Giving Israel weapons is justified on the grounds of Israel’s “self-defense” and “security.” Defenders of Israel point to rocket attacks on Israel from Gaza by Hamas and Islamic Jihad. But this only looks at one side of the equation: why is Israel entitled to defend itself with violence against attack, but Palestine is not entitled to defend itself with violence against siege and occupation? To believe in Israel’s right to self-defense against those it occupies and besieges, but not the right of Palestinians to resist, is to apply a racist double standard that sees Palestinians as undeserving of the same kind of “self-defense” and “security” that Israel is granted. 

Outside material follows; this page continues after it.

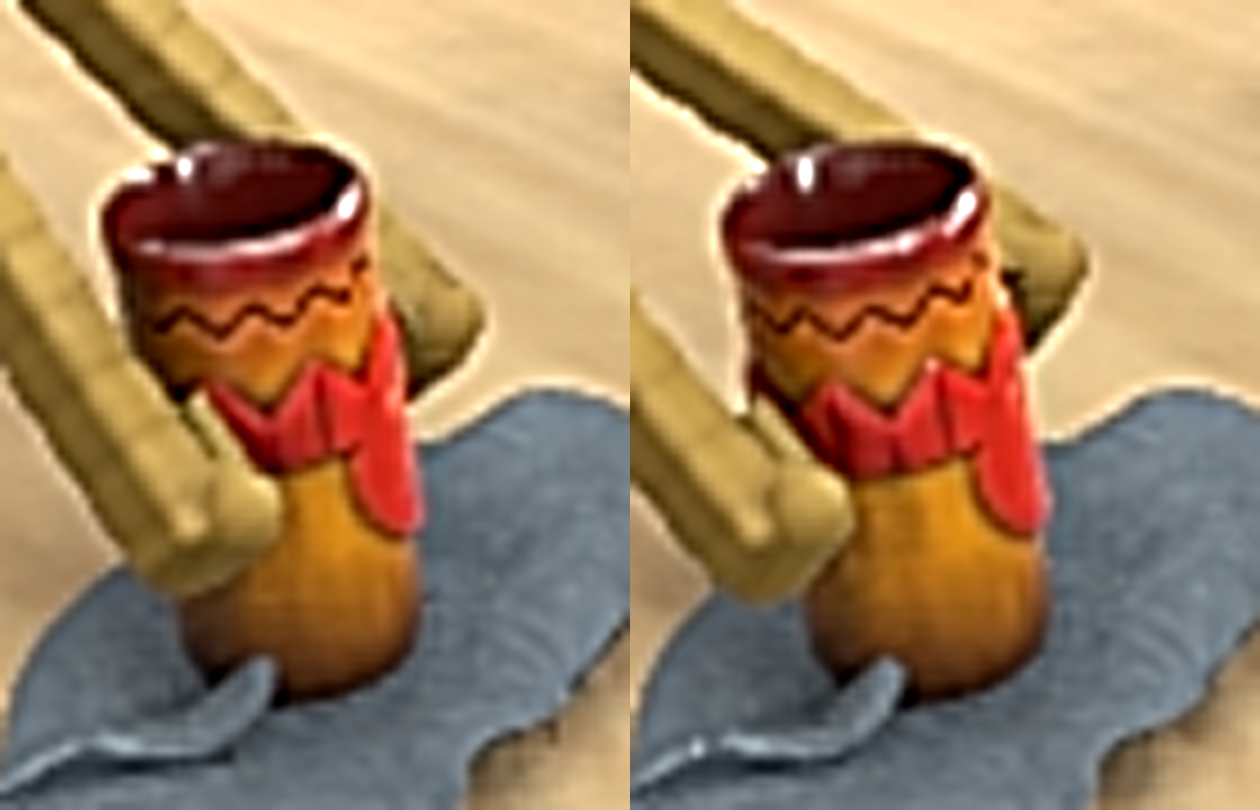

Israel is the aggressor in the conflict. It has been since the beginning, as Rashid Khalidi explains in a recent Current Affairs podcast episode. Israeli settlers have slowly taken away more and more Palestinian territory, while Palestinians have only such rights as Israel is willing to grant them. To see Israel, the nuclear-armed occupier, as the party in need of “defense” and support, is to live in a topsy-turvy world where the rich and well-armed are oppressed by poor people whose own main arsenal of weapons includes stones and kites. The disparity in power was on full display in 2018, when Palestinians staged marches at the Gaza-Israel border (an area Israel has banned them from entering) and Israeli snipers shot them dead by the hundreds. When will Democrats grow a backbone and pass the basic moral test of being able to condemn apartheid? The spectacle of Democrats like Biden, Pelosi, and Fetterman talking about their “shared values” with a state that conducts systematic dispossession and murder is disgusting. Telling the truth about Israel’s policies may incur a political cost. But Amnesty International and Human Rights Watch are not radical organizations, and they are able to say the word “apartheid.” Jimmy Carter has never been a leftist radical but he could see the situation with open eyes and had the guts to say what he saw. (He was of course accused of anti-Semitism by the Anti-Defamation League.) It’s not much of a litmus test to ask Democrats to be willing to endorse the conclusion of the mainstream human rights organizations and such revered figures as Desmond Tutu. There are consequences to the failure to take a stand on this issue. Israel’s actions are enabled by U.S. support. They continue because our political class is incapable of telling the truth. Even those who know the truth are unwilling to take the political risk of challenging the consensus. But those of us who are aware of the facts have to hold them accountable and impose a political cost on those who choose not to speak out.